Но ежеминутный страх, брань кухарки, которая решительно не могла иначе говорить, душный воздух, тоска по полям и лесам сушили Карлушу. Впрочем, он еще как-нибудь выносил бы свою участь, если б не страдание о собаке, которая подвергалась побоям, голоду и холоду, как и он. Первые дни она рвалась в кухню, где был Карлуша, выла на всю лестницу, будто жалуясь Карлуше на жестокость людей, не отходила от дверей, как ее ни били. Наконец животное покорилось своей участи и поселилось в темном углу под лестницей, которая вела на чердак, и там лежала дни и ночи в ожидании своего хозяина. Карлуша так любил свою собаку, что половину своего скудного обеда оставлял ей. В праздничные дни он просиживал с ней по целым часам под лестницей, а в тяжелые минуты, обняв костлявую шею собаки своими худыми руками, он жал ее к сердцу, затягивал тихо свою чухонскую песню, и слезы ручьями текли по его впалым щекам. Собака чуть слышно стонала, будто страшась, чтоб не открыли их убежища, ласково махала хвостом и лизала лицо и руки своего хозяина.
Настал март месяц. На грязный двор, окруженный со всех сторон стенами, как ящик, начали иногда залетать воробьи, которые весело щебетали, радуясь близкой весне.

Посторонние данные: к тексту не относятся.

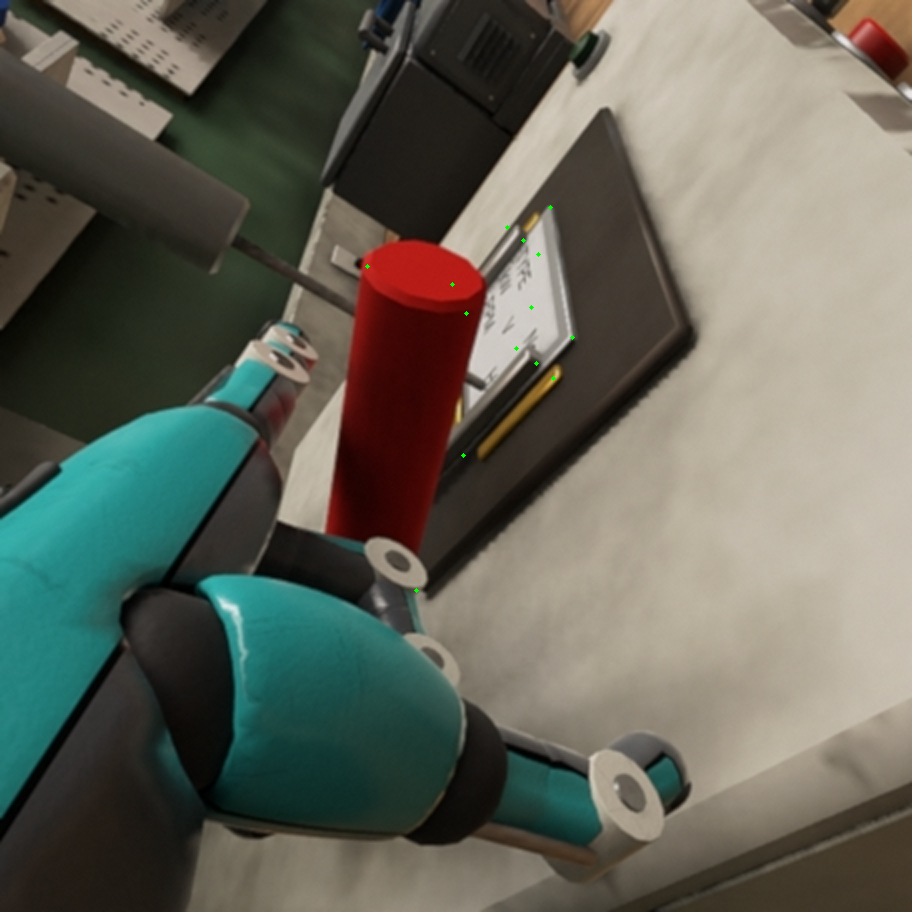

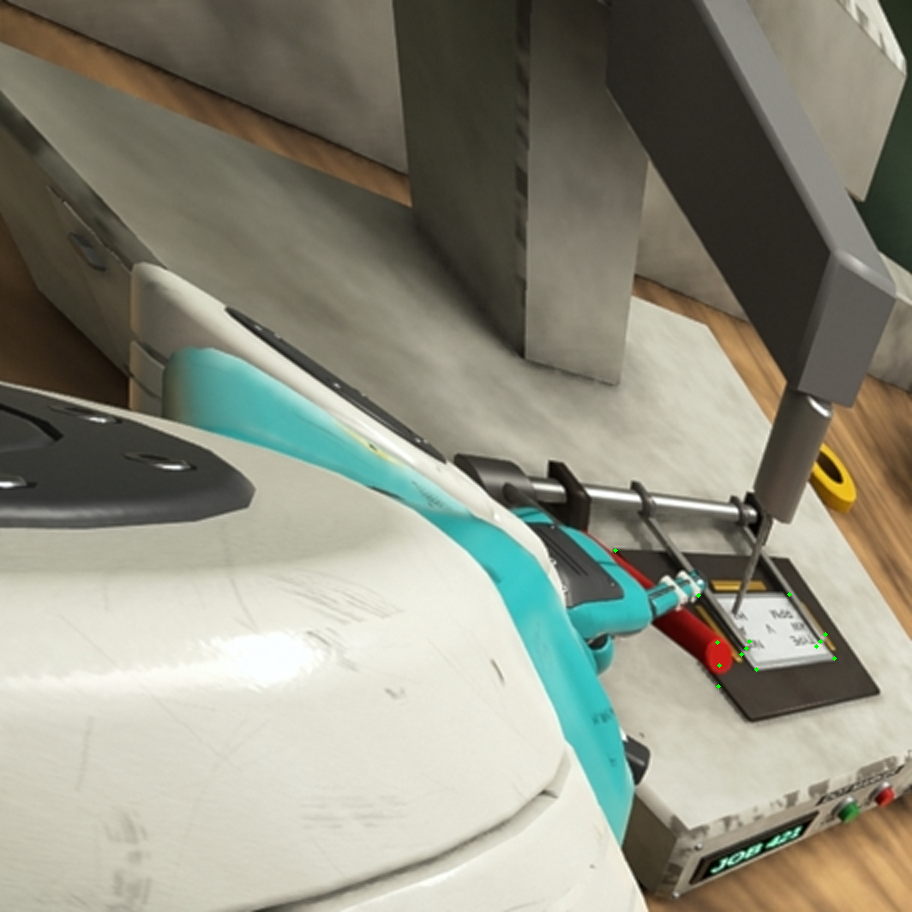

На лестнице стало еще сырее. Карлуша днем и ночью бредил травой, лесом, своим стадом, и после отрадных снов еще печальнее представлялась ему действительность. Раз снится ему, что бегает он по полям, играет в рожок; стадо мычит; солнце ярко светит… везде цветы, небо ясно… он бегает с горы на гору… но вот он устал: жарко и душно! Карлуша проснулся, и страх сжал его сердце: кругом темно, товарищи храпят на разные голоса, — ему так стало вдруг тяжело, что он бросился на двор. Весь дом спал, было тихо, не то что днем, когда медники, мебельщики, сапожники и прочие жильцы возятся и стучат во всю мочь. Карлуша сел на полуразрушенную поленницу и, жадно глотая воздух, думал о своем сне. Вдруг страшный визг раздался у ворот, — Карлуша вздрогнул: он узнал голос своей собаки. С отчаянным усилием проскочив в подворотную щель, она подошла, шатаясь на трех ногах, к своему хозяину. На шее ее была веревка, тянувшаяся по земле; собака была вся в крови; четвертая лапа ее волочилась по земле. Карлуша с воплем кинулся к ней; собака легла на бок, жалобно завизжала и глазами, полными слез, смотрела на Карлушу. С рыданьем потащил он ее в темный и сырой угол под лестницу, обмыл ее раны и гладил ее, заливаясь горькими слезами. Собака, будто в благодарность лизала ему руку своим сухим и горячим языком.